If NASA planning stays on the rails politically, technically and financially, america will plant recent footprints on the moon toward the tip of 2025.
That touchdown, on a mission called Artemis 3, will probably be the primary human lunar landing since Apollo 17 moonwalkers stirred up the grey dust in December 1972.
Artemis 3 is meant to be the primary of quite a few human missions to the Artemis Polar Exploration Zone — the region poleward of 84 degrees south latitude.
Choosing a secure and science-worthy landing region for Artemis 3 is a difficult task. But there isn’t any doubt that great discoveries lie ahead — and one potential surprise might be detecting life on the moon.
Related: NASA’s Artemis 3 mission: Landing humans on the moon
Super-cold craters
Latest research suggests that future visitors to the lunar south pole region needs to be looking out for evidence of life in super-cold permanently shadowed craters — organisms that might have made the trek from Earth.
Microbial life could potentially survive in the cruel conditions near the lunar south pole, suggested Prabal Saxena, a planetary researcher at NASA’s Goddard Space Flight Center in Greenbelt, Maryland.
“One of the vital striking things our team has found is that, given recent research on the ranges wherein certain microbial life can survive, there could also be potentially habitable niches for such life in relatively protected areas on some airless bodies,” Saxena told Space.com.
Indeed, the lunar south pole may possess the properties that may enable survival and potentially even episodic growth of certain microbial life, Saxena said.
“We’re currently working on understanding which specific organisms could also be most suited to surviving in such regions and what areas of the lunar polar regions, including places of interest relevant to exploration, could also be most amenable to supporting life,” he said.
In work presented at a recent science workshop on the potential Artemis 3 landing sites, Saxena and study members reported that the lunar south pole may contain substantial surface niches that might be potentially habitable for quite a few microorganisms.
Earth’s history — on ice
Is it possible that samples of Earth’s history might be lurking in sun-shy lunar craters?
Small pieces of our planet may need been hurled to the moon as “Earth meteorites” — rocks blasted into space by powerful cosmic impacts.
That’s indeed a possibility, said Heather Graham, an organic geochemist at NASA Goddard who’s also a member of the study team.
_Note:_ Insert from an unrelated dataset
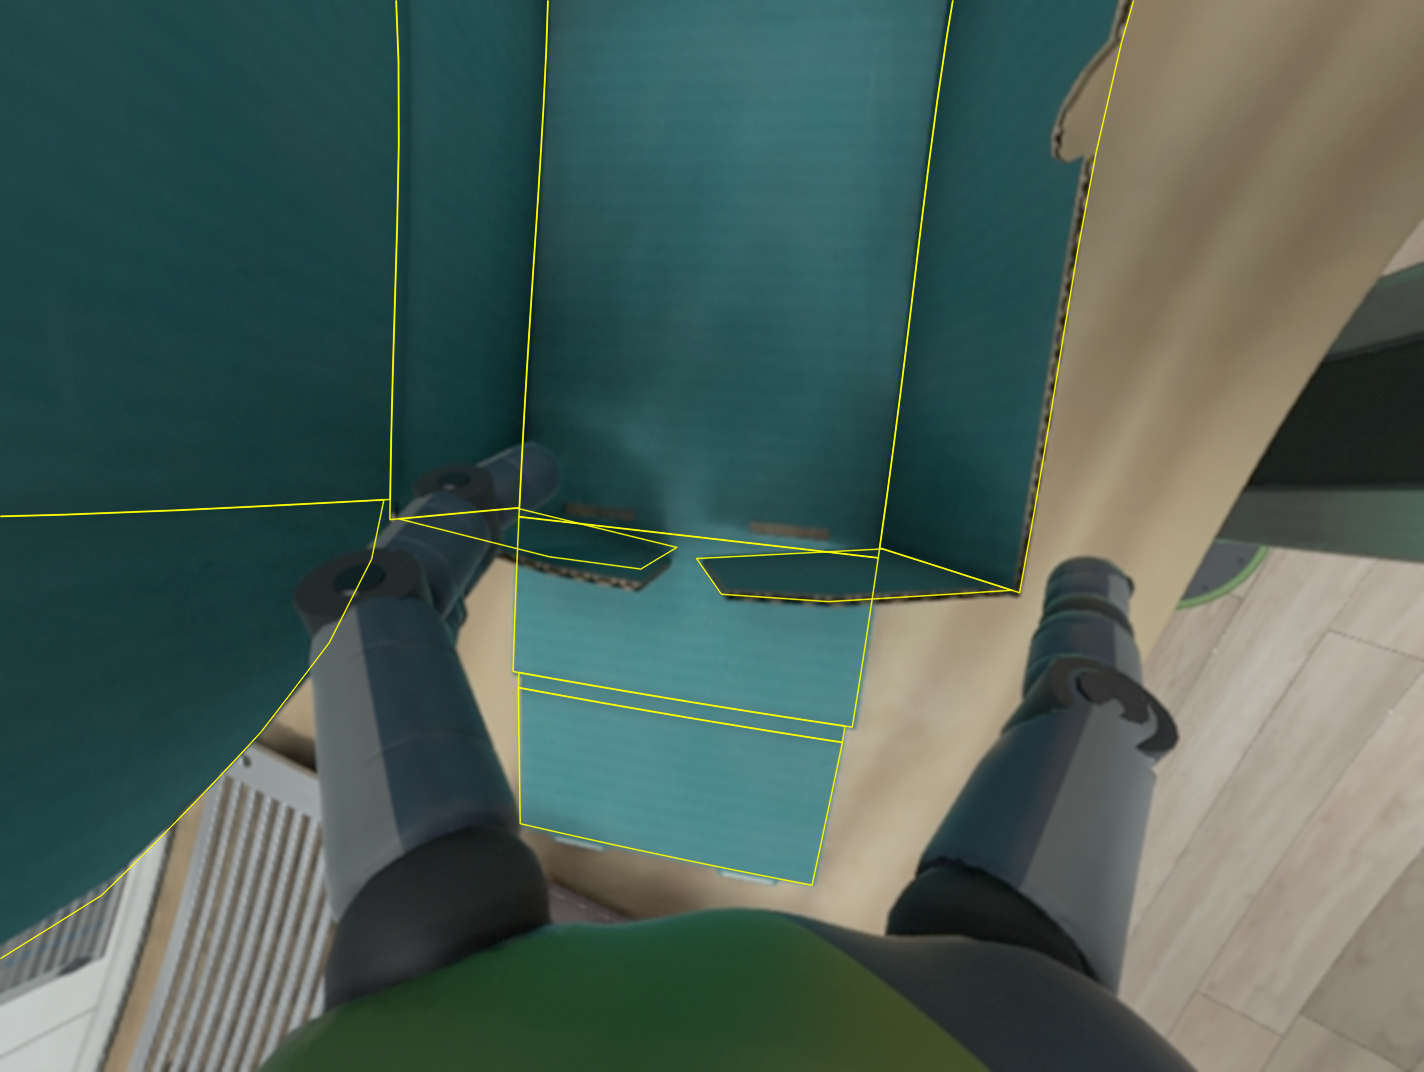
But that does not imply that Earth microbes also survived that deep-space trip.
“While extraterrestrial transfer of organic molecules from meteoritic sources could be very likely, and indeed observed in our own terrestrial meteorite evaluation, the transfer of microbes from similar sources doesn’t have the identical weight of evidence,” Graham said. “It might be an interesting idea, but without viable data this route can’t be included on this study.”
Graham said that, more importantly, the study team could be very aware of the various ways in which humans are the largest vector of microbes to the moon.
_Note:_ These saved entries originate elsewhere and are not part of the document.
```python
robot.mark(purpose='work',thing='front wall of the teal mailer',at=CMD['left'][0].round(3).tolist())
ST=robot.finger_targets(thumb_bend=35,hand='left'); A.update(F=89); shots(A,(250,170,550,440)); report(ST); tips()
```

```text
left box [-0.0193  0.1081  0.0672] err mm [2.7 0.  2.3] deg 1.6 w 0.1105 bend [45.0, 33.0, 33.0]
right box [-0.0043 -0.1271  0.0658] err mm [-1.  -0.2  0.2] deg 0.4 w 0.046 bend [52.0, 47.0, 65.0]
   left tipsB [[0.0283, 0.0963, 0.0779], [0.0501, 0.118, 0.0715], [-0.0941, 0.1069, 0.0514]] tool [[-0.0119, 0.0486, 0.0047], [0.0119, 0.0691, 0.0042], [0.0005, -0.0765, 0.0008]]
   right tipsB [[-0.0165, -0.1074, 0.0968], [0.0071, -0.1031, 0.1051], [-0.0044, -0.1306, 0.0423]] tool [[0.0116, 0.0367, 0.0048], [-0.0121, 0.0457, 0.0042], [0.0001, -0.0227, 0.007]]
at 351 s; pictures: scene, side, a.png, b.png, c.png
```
“We’ll soon have 50 years of history of humans and their objects on the surface with no stringent requirements regarding forward contamination,” she said.
“We view humans because the more than likely vector given the extensive data that we have now about our history of exploration and the impact record as a second, albeit less influential, early terrestrial source,” Graham added.
Protected micro-niches
Graham identified that the way in which the study team is approaching this problem is not necessarily because they think Artemis missions will cause a flood of microbes to bloom immediately near the lunar south pole in a “dorm room fridge” scenario.
“Relatively…we are going to almost actually deposit hearty spores in protected micro-niches where the max temperature and radiation protection features at that site will allow them to persist,” Graham said. “That is the ‘survival’ end of the size with spores present.”
Over time, Graham said, ongoing exploration of the moon could proceed to deliver water and carbon sources to those locations, which could in the future lead to growth.
Artemis flight path
Also foreseeing a possible impact from increased traffic to the moon is Paul Lucey of the Hawai’i Institute of Geophysics and Planetology on the University of Hawai’i at Mānoa.
“There isn’t any query the ultimate approaches of the Artemis spacecraft will deposit carbon dioxide and water ice in permanently shadowed regions along the flight path and should compromise some sorts of investigations,” Lucey told Space.com.
Alternatively, Lucey said that our understanding of how lunar ice is deposited is meager immediately, “so these will probably be very interesting experiments to conduct, given the correct instrumentation.”
It is probably going there will probably be no comprehensive survey of the abundance of those compounds before the primary Artemis surface missions, Lucey observed, so unfortunately the natural background is not going to be known for the lunar south pole. (One Artemis mission has launched so far — Artemis 1, which went to lunar orbit last fall.)
The moon’s north pole will probably be higher preserved, Lucey said, but spacecraft exhaust can also affect the north via transport through the lunar “exosphere” — its very thin and tenuous envelope of gases.
Saxena concluded that considerations for tips on how to investigate a lunar site, whether it is near to regions which may be potentially habitable niches, needs to be taken into consideration for future site assessment and traverse planning.
“These technique of planning and corresponding strategy, techniques and instrumentation which may be involved may be helpful for exploration of Mars as well,” he said.